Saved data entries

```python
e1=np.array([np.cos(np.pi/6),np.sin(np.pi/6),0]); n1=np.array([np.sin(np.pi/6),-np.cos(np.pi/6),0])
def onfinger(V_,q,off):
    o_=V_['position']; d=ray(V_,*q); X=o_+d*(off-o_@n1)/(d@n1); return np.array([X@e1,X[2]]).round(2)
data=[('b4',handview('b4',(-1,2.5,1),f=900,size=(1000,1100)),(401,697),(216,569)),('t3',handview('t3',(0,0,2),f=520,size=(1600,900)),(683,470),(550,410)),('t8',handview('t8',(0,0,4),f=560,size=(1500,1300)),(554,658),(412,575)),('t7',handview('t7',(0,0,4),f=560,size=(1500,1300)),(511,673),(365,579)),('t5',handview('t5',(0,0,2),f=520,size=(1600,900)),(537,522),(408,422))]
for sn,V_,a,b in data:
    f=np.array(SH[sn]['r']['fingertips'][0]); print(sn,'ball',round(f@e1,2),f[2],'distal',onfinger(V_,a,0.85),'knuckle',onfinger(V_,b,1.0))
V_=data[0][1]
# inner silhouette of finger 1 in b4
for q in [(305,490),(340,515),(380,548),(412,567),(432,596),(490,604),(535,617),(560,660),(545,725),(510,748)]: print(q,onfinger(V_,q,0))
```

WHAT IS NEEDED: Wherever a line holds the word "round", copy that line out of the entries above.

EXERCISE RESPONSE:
    o_=V_['position']; d=ray(V_,*q); X=o_+d*(off-o_@n1)/(d@n1); return np.array([X@e1,X[2]]).round(2)
    f=np.array(SH[sn]['r']['fingertips'][0]); print(sn,'ball',round(f@e1,2),f[2],'distal',onfinger(V_,a,0.85),'knuckle',onfinger(V_,b,1.0))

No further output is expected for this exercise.